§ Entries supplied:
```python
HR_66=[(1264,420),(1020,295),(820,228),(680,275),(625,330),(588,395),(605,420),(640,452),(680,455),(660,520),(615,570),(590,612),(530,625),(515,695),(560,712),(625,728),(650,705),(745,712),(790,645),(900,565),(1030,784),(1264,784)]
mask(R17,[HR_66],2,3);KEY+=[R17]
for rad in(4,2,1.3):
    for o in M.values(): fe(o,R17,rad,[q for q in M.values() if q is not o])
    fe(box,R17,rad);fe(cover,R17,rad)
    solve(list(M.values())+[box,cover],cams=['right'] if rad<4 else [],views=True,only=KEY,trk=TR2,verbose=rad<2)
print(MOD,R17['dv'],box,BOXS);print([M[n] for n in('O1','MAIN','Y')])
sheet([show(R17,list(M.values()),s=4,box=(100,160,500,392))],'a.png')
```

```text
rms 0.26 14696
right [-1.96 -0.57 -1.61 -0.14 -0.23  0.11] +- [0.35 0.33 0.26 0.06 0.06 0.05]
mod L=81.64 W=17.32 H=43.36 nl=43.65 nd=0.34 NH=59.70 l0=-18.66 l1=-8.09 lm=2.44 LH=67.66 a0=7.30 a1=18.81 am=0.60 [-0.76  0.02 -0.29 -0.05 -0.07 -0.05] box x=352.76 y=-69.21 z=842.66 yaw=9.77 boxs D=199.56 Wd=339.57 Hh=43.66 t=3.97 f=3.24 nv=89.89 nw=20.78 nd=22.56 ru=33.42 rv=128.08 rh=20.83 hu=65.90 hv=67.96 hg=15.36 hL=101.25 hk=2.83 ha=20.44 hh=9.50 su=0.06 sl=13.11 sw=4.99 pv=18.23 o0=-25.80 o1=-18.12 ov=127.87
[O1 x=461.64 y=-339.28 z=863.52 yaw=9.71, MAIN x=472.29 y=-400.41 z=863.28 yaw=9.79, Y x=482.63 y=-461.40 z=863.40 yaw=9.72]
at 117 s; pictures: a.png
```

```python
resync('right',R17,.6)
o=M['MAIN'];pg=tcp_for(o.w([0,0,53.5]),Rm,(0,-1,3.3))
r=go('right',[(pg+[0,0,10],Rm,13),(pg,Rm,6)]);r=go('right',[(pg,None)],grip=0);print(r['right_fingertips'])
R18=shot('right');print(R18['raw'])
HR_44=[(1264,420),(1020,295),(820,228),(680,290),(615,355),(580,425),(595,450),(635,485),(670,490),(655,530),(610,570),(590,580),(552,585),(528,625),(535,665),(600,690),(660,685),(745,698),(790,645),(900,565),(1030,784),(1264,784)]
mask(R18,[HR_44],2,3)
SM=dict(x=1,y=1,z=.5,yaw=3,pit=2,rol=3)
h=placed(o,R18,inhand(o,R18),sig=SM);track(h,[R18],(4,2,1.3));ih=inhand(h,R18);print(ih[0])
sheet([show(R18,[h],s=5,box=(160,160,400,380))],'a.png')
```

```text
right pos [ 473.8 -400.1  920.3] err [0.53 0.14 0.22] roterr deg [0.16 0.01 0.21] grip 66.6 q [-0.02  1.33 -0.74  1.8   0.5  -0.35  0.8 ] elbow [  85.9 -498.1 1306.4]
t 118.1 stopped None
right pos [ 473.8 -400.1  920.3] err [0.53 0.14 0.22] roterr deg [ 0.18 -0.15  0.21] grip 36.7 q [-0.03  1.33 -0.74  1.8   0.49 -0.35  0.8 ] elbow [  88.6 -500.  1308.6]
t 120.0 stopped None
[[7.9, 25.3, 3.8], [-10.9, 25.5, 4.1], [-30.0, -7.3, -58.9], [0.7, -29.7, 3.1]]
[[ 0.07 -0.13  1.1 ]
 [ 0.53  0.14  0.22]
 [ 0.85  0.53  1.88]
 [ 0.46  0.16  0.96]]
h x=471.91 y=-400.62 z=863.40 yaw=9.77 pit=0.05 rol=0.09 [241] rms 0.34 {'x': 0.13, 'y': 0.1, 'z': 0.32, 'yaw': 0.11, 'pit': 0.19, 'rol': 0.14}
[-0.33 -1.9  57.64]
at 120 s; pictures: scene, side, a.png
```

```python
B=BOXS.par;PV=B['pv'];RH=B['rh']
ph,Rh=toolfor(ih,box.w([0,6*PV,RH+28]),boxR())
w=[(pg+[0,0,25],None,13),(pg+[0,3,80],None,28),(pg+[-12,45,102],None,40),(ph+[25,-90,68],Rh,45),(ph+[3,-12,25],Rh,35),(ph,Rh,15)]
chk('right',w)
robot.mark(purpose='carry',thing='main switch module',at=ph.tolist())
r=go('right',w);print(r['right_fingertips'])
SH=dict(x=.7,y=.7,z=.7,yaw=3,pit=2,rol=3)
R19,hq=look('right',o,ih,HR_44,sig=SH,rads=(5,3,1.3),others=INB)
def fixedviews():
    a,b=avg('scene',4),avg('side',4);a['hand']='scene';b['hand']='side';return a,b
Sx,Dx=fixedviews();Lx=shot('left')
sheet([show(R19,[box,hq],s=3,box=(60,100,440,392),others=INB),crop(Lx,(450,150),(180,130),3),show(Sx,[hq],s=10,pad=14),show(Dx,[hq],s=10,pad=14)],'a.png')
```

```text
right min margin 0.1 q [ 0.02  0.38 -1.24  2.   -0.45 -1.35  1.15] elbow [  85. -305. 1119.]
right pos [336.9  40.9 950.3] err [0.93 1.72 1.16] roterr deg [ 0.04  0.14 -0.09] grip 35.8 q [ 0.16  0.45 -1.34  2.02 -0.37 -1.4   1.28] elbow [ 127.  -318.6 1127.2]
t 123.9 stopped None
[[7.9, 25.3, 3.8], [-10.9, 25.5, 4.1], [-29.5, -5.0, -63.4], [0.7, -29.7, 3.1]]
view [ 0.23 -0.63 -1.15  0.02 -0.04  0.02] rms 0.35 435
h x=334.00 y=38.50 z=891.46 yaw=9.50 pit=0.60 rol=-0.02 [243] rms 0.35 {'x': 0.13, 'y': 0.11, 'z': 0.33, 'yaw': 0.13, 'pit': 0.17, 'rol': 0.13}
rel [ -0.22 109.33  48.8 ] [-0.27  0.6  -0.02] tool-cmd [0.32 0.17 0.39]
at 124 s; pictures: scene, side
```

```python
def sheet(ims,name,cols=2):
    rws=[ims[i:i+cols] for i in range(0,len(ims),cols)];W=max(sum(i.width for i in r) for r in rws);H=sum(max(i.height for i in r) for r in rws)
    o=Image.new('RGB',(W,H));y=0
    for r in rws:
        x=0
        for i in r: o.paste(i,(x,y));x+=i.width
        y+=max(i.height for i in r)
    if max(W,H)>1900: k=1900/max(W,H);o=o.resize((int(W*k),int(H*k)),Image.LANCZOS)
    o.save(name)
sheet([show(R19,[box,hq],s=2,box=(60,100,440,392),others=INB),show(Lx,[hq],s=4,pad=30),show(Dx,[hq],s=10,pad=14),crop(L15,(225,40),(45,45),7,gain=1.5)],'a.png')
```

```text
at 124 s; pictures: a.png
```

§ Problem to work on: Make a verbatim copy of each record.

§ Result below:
```python
HR_66=[(1264,420),(1020,295),(820,228),(680,275),(625,330),(588,395),(605,420),(640,452),(680,455),(660,520),(615,570),(590,612),(530,625),(515,695),(560,712),(625,728),(650,705),(745,712),(790,645),(900,565),(1030,784),(1264,784)]
mask(R17,[HR_66],2,3);KEY+=[R17]
for rad in(4,2,1.3):
    for o in M.values(): fe(o,R17,rad,[q for q in M.values() if q is not o])
    fe(box,R17,rad);fe(cover,R17,rad)
    solve(list(M.values())+[box,cover],cams=['right'] if rad<4 else [],views=True,only=KEY,trk=TR2,verbose=rad<2)
print(MOD,R17['dv'],box,BOXS);print([M[n] for n in('O1','MAIN','Y')])
sheet([show(R17,list(M.values()),s=4,box=(100,160,500,392))],'a.png')
```

```text
rms 0.26 14696
right [-1.96 -0.57 -1.61 -0.14 -0.23  0.11] +- [0.35 0.33 0.26 0.06 0.06 0.05]
mod L=81.64 W=17.32 H=43.36 nl=43.65 nd=0.34 NH=59.70 l0=-18.66 l1=-8.09 lm=2.44 LH=67.66 a0=7.30 a1=18.81 am=0.60 [-0.76  0.02 -0.29 -0.05 -0.07 -0.05] box x=352.76 y=-69.21 z=842.66 yaw=9.77 boxs D=199.56 Wd=339.57 Hh=43.66 t=3.97 f=3.24 nv=89.89 nw=20.78 nd=22.56 ru=33.42 rv=128.08 rh=20.83 hu=65.90 hv=67.96 hg=15.36 hL=101.25 hk=2.83 ha=20.44 hh=9.50 su=0.06 sl=13.11 sw=4.99 pv=18.23 o0=-25.80 o1=-18.12 ov=127.87
[O1 x=461.64 y=-339.28 z=863.52 yaw=9.71, MAIN x=472.29 y=-400.41 z=863.28 yaw=9.79, Y x=482.63 y=-461.40 z=863.40 yaw=9.72]
at 117 s; pictures: a.png
```

```python
resync('right',R17,.6)
o=M['MAIN'];pg=tcp_for(o.w([0,0,53.5]),Rm,(0,-1,3.3))
r=go('right',[(pg+[0,0,10],Rm,13),(pg,Rm,6)]);r=go('right',[(pg,None)],grip=0);print(r['right_fingertips'])
R18=shot('right');print(R18['raw'])
HR_44=[(1264,420),(1020,295),(820,228),(680,290),(615,355),(580,425),(595,450),(635,485),(670,490),(655,530),(610,570),(590,580),(552,585),(528,625),(535,665),(600,690),(660,685),(745,698),(790,645),(900,565),(1030,784),(1264,784)]
mask(R18,[HR_44],2,3)
SM=dict(x=1,y=1,z=.5,yaw=3,pit=2,rol=3)
h=placed(o,R18,inhand(o,R18),sig=SM);track(h,[R18],(4,2,1.3));ih=inhand(h,R18);print(ih[0])
sheet([show(R18,[h],s=5,box=(160,160,400,380))],'a.png')
```

```text
right pos [ 473.8 -400.1  920.3] err [0.53 0.14 0.22] roterr deg [0.16 0.01 0.21] grip 66.6 q [-0.02  1.33 -0.74  1.8   0.5  -0.35  0.8 ] elbow [  85.9 -498.1 1306.4]
t 118.1 stopped None
right pos [ 473.8 -400.1  920.3] err [0.53 0.14 0.22] roterr deg [ 0.18 -0.15  0.21] grip 36.7 q [-0.03  1.33 -0.74  1.8   0.49 -0.35  0.8 ] elbow [  88.6 -500.  1308.6]
t 120.0 stopped None
[[7.9, 25.3, 3.8], [-10.9, 25.5, 4.1], [-30.0, -7.3, -58.9], [0.7, -29.7, 3.1]]
[[ 0.07 -0.13  1.1 ]
 [ 0.53  0.14  0.22]
 [ 0.85  0.53  1.88]
 [ 0.46  0.16  0.96]]
h x=471.91 y=-400.62 z=863.40 yaw=9.77 pit=0.05 rol=0.09 [241] rms 0.34 {'x': 0.13, 'y': 0.1, 'z': 0.32, 'yaw': 0.11, 'pit': 0.19, 'rol': 0.14}
[-0.33 -1.9  57.64]
at 120 s; pictures: scene, side, a.png
```

```python
B=BOXS.par;PV=B['pv'];RH=B['rh']
ph,Rh=toolfor(ih,box.w([0,6*PV,RH+28]),boxR())
w=[(pg+[0,0,25],None,13),(pg+[0,3,80],None,28),(pg+[-12,45,102],None,40),(ph+[25,-90,68],Rh,45),(ph+[3,-12,25],Rh,35),(ph,Rh,15)]
chk('right',w)
robot.mark(purpose='carry',thing='main switch module',at=ph.tolist())
r=go('right',w);print(r['right_fingertips'])
SH=dict(x=.7,y=.7,z=.7,yaw=3,pit=2,rol=3)
R19,hq=look('right',o,ih,HR_44,sig=SH,rads=(5,3,1.3),others=INB)
def fixedviews():
    a,b=avg('scene',4),avg('side',4);a['hand']='scene';b['hand']='side';return a,b
Sx,Dx=fixedviews();Lx=shot('left')
sheet([show(R19,[box,hq],s=3,box=(60,100,440,392),others=INB),crop(Lx,(450,150),(180,130),3),show(Sx,[hq],s=10,pad=14),show(Dx,[hq],s=10,pad=14)],'a.png')
```

```text
right min margin 0.1 q [ 0.02  0.38 -1.24  2.   -0.45 -1.35  1.15] elbow [  85. -305. 1119.]
right pos [336.9  40.9 950.3] err [0.93 1.72 1.16] roterr deg [ 0.04  0.14 -0.09] grip 35.8 q [ 0.16  0.45 -1.34  2.02 -0.37 -1.4   1.28] elbow [ 127.  -318.6 1127.2]
t 123.9 stopped None
[[7.9, 25.3, 3.8], [-10.9, 25.5, 4.1], [-29.5, -5.0, -63.4], [0.7, -29.7, 3.1]]
view [ 0.23 -0.63 -1.15  0.02 -0.04  0.02] rms 0.35 435
h x=334.00 y=38.50 z=891.46 yaw=9.50 pit=0.60 rol=-0.02 [243] rms 0.35 {'x': 0.13, 'y': 0.11, 'z': 0.33, 'yaw': 0.13, 'pit': 0.17, 'rol': 0.13}
rel [ -0.22 109.33  48.8 ] [-0.27  0.6  -0.02] tool-cmd [0.32 0.17 0.39]
at 124 s; pictures: scene, side
```

```python
def sheet(ims,name,cols=2):
    rws=[ims[i:i+cols] for i in range(0,len(ims),cols)];W=max(sum(i.width for i in r) for r in rws);H=sum(max(i.height for i in r) for r in rws)
    o=Image.new('RGB',(W,H));y=0
    for r in rws:
        x=0
        for i in r: o.paste(i,(x,y));x+=i.width
        y+=max(i.height for i in r)
    if max(W,H)>1900: k=1900/max(W,H);o=o.resize((int(W*k),int(H*k)),Image.LANCZOS)
    o.save(name)
sheet([show(R19,[box,hq],s=2,box=(60,100,440,392),others=INB),show(Lx,[hq],s=4,pad=30),show(Dx,[hq],s=10,pad=14),crop(L15,(225,40),(45,45),7,gain=1.5)],'a.png')
```

```text
at 124 s; pictures: a.png
```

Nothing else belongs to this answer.